Pour une rare fois, les deux principaux conseillers en gestion de procurations ont formulé des recommandations opposées à leurs clients. ISS a recommandé de voter contre la proposition de Toyota tandis que Glass Lewis s’est déclarée en faveur! ISS semble s’inquiéter du fait [Traduction] « qu’une augmentation du nombre d’investisseurs stables puisse donner lieu à des liens un peu trop confortables entre la société et ses actionnaires. Il serait alors difficile pour le marché d’exercer une surveillance appropriée à l’égard de la direction de la société ». Les investisseurs stables sont donc « mauvais » et le « marché » a toujours raison!
Dans un communiqué, le directeur de la gouvernance de CalSTRS a fait valoir [Traduction] « […] que la nouvelle catégorie d’actions proposée par Toyota serait structurée comme des titres de créance, avec des versements de dividendes garantis et définis. Pourtant, ces actions seraient également assorties de droits de vote égaux à ceux d’actions ordinaires qui ne bénéficient pas d’une telle protection contre le risque lié aux titres de capitaux propres ». Au fond, CalSTRS s’attache également au dogme de « une action, un vote». On peut se demander si ces fonds ont refusé, par principe, d’acheter des actions de Berkshire Hathaway, d’Alibaba, de Google, de Facebook, de Groupon, d’Expedia, d’UPS, de Tyson, de Ford, de Nike, du NY Times, de News Corp, de CBS, de Comcast, de Blackstone, de KKR, d’Apollo, de Pershing Square Holdings, de Third Point, etc.
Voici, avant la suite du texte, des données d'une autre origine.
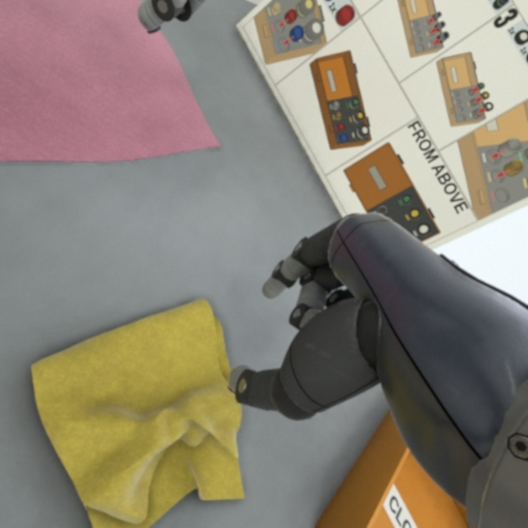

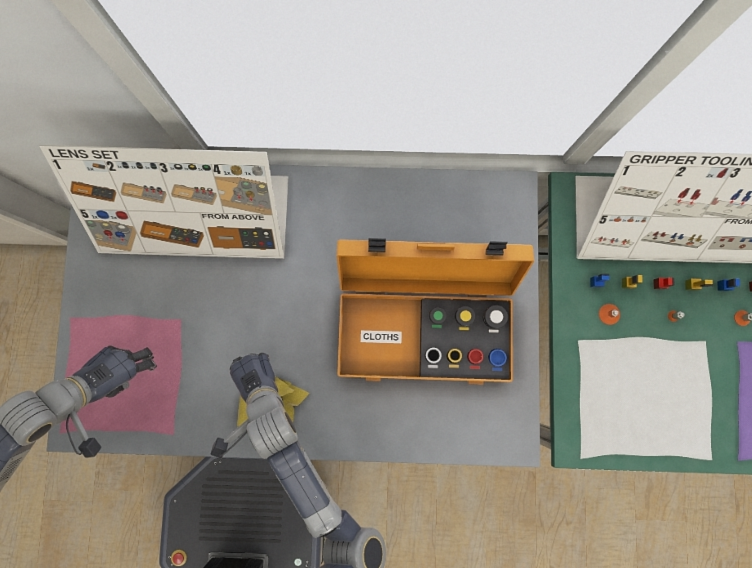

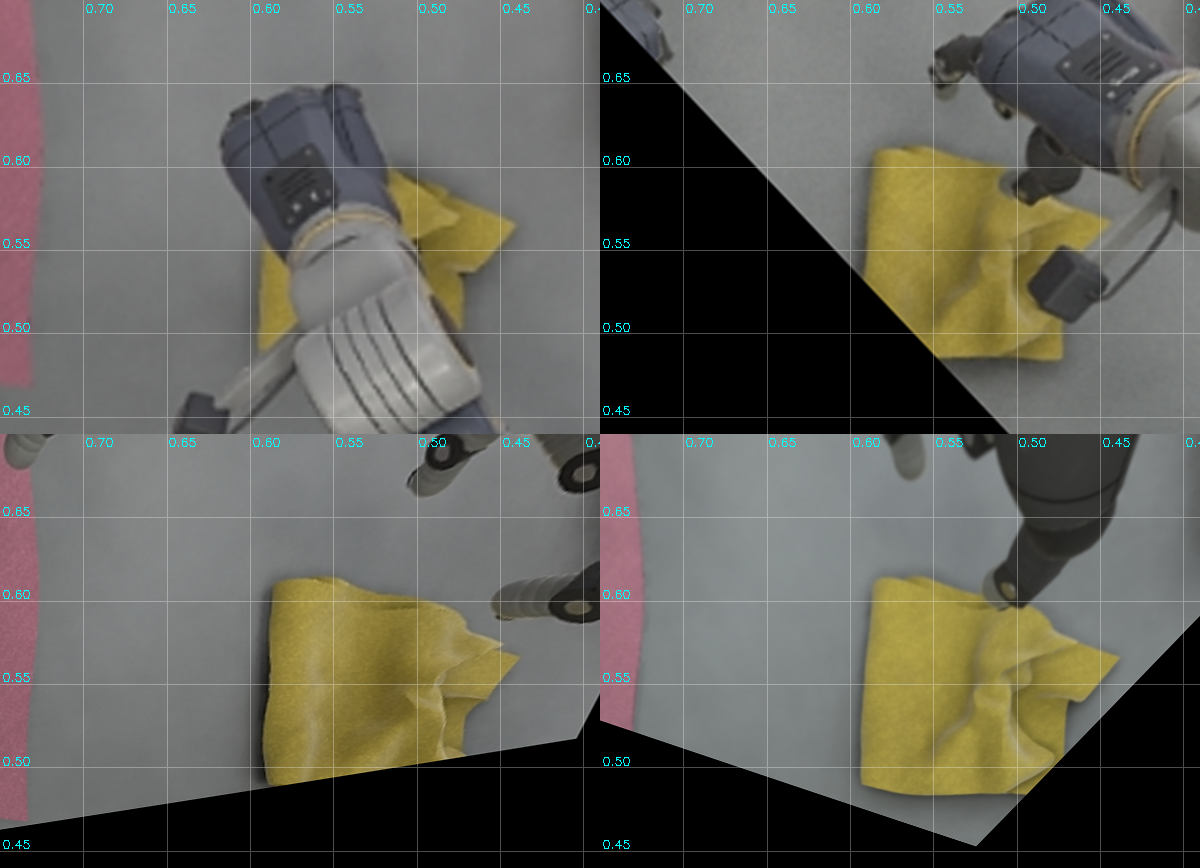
Quoi qu’il en soit donc, l’innovation de Toyota devrait être examinée attentivement par tous ceux qui sont d’avis que les structures du capital qui dominent à l’heure actuelle ouvrent la porte à toutes sortes d’agitateurs boursiers et d’« investisseurs touristes ». Il a été démontré empiriquement que ces types d’« actionnaires » exercent une forte pression sur la direction et les conseils d’administration pour qu’ils livrent de rapides hausses des cours des actions, même s’il faut sabrer dans la recherche et le développement ou dans les dépenses en immobilisations pour y parvenir.
Toyota sort des sentiers battus. Il est grand temps que les investisseurs institutionnels fassent de même.
Les opinions exprimées dans ce texte n’engagent que l’auteur.